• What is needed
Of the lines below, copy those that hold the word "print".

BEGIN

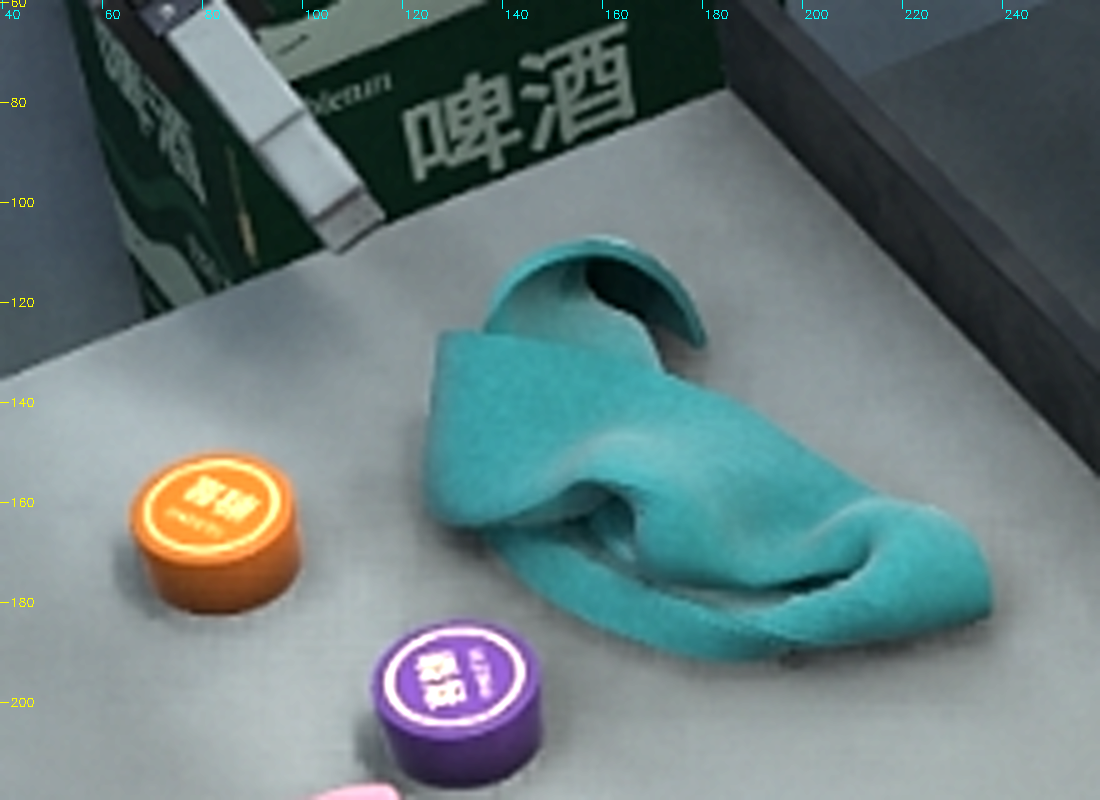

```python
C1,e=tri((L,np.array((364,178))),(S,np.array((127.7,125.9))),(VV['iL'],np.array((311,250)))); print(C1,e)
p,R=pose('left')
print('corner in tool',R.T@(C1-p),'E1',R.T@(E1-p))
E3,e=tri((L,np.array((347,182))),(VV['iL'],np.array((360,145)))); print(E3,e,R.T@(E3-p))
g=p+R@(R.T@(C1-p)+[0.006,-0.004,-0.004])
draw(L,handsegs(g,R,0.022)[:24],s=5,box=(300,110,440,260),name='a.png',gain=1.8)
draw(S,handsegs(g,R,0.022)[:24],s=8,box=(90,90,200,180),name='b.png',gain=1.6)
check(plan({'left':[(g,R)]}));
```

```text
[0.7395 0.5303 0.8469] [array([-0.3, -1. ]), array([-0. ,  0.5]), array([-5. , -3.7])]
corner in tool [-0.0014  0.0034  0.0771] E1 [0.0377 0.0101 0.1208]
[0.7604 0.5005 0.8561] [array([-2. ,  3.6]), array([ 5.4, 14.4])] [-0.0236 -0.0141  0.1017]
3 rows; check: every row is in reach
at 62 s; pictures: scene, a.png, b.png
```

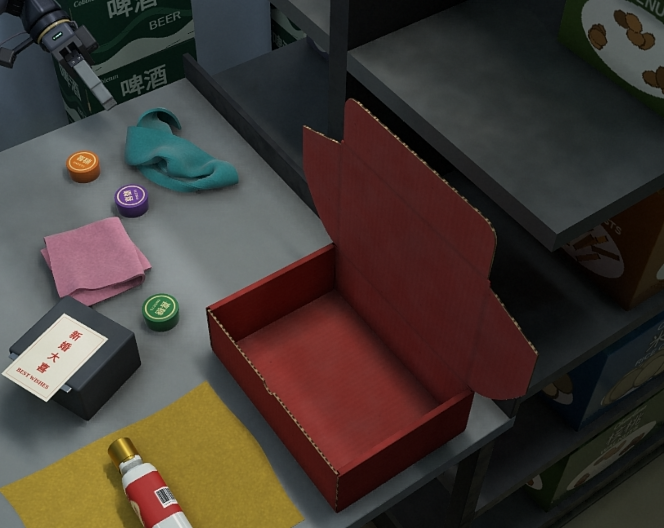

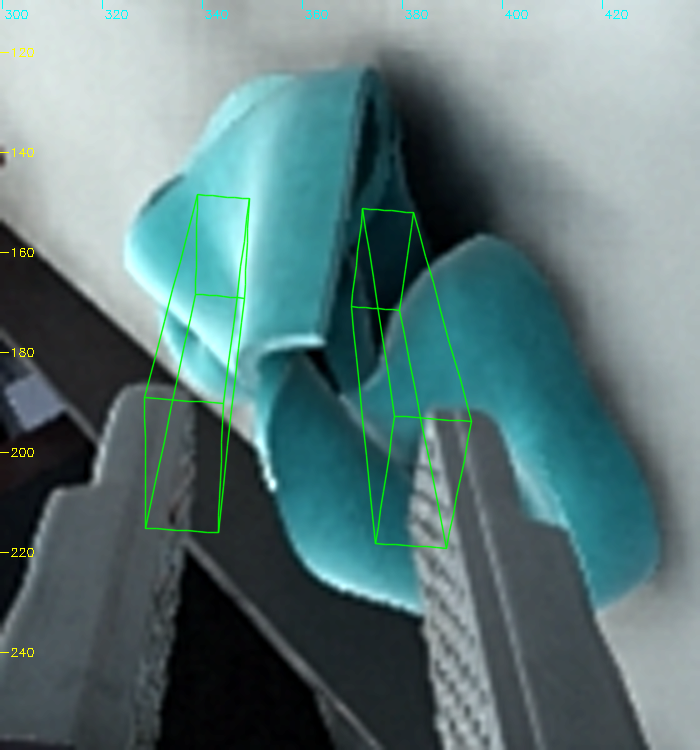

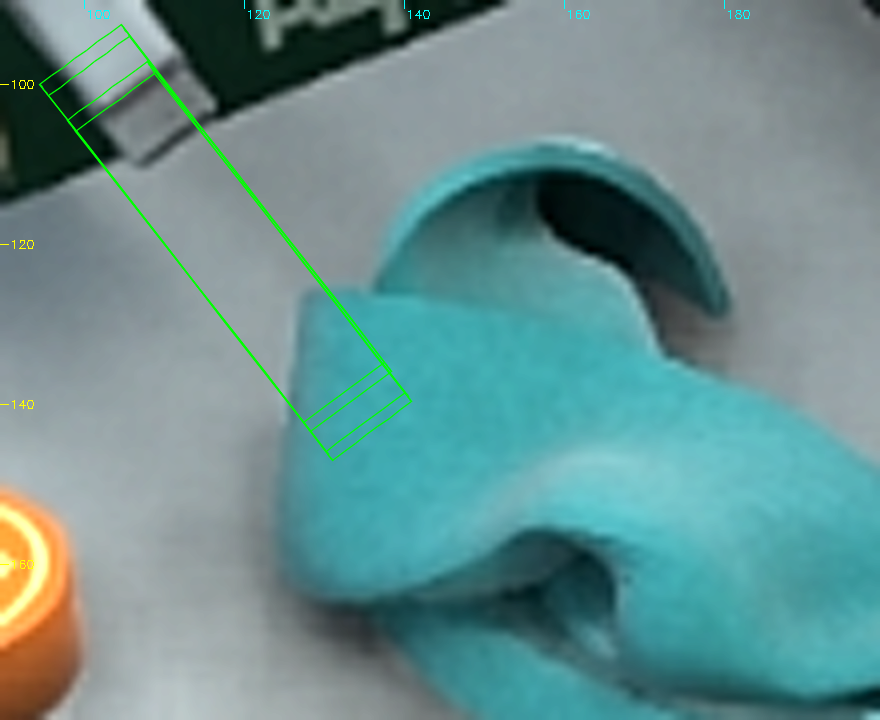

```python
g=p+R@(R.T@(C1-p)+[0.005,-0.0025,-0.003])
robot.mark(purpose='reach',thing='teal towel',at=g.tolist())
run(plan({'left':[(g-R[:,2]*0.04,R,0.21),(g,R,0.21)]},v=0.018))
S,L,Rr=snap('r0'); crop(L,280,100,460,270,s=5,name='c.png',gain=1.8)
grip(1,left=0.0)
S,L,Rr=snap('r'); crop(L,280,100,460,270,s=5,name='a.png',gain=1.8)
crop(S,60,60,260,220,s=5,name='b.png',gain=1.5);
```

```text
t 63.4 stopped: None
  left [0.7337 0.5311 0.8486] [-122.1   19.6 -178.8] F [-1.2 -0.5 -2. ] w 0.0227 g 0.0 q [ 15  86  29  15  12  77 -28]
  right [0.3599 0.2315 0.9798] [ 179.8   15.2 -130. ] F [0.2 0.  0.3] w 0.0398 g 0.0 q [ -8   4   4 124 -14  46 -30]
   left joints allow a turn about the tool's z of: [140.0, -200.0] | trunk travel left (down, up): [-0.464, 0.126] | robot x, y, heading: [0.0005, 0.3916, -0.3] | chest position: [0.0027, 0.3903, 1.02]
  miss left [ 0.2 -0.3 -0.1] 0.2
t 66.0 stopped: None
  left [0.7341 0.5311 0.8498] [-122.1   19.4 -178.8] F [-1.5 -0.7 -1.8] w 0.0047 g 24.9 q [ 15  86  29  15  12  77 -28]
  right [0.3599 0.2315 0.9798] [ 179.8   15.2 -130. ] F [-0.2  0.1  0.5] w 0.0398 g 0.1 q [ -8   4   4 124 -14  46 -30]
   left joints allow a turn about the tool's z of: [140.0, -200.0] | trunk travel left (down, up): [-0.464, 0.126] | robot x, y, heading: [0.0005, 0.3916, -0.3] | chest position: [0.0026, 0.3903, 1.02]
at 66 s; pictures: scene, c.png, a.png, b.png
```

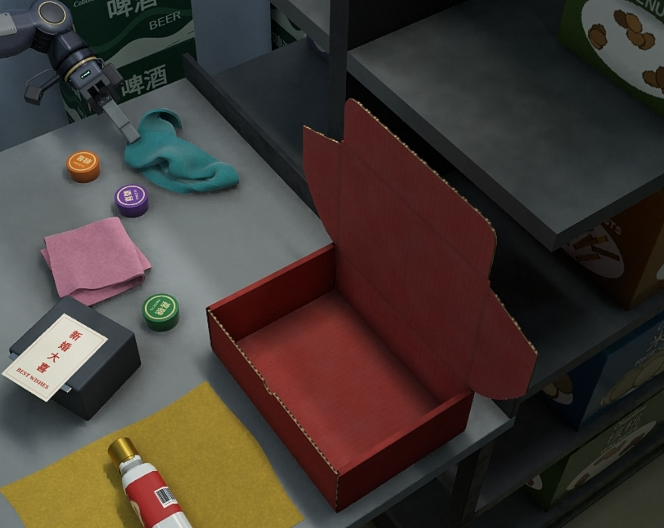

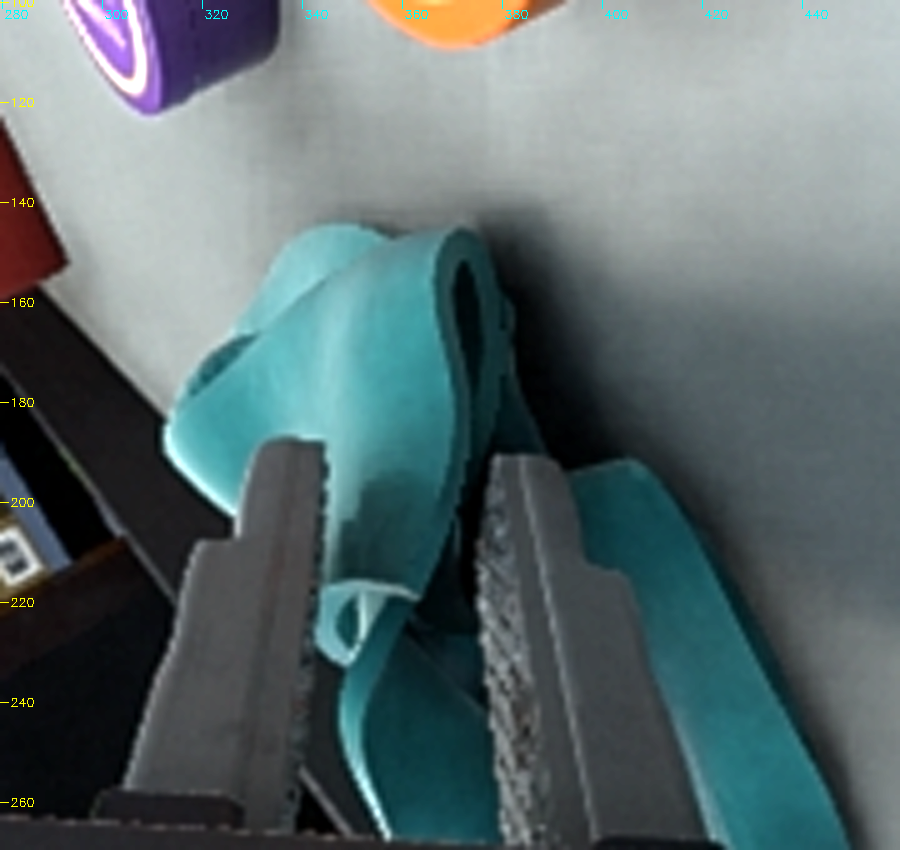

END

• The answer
C1,e=tri((L,np.array((364,178))),(S,np.array((127.7,125.9))),(VV['iL'],np.array((311,250)))); print(C1,e)
print('corner in tool',R.T@(C1-p),'E1',R.T@(E1-p))
E3,e=tri((L,np.array((347,182))),(VV['iL'],np.array((360,145)))); print(E3,e,R.T@(E3-p))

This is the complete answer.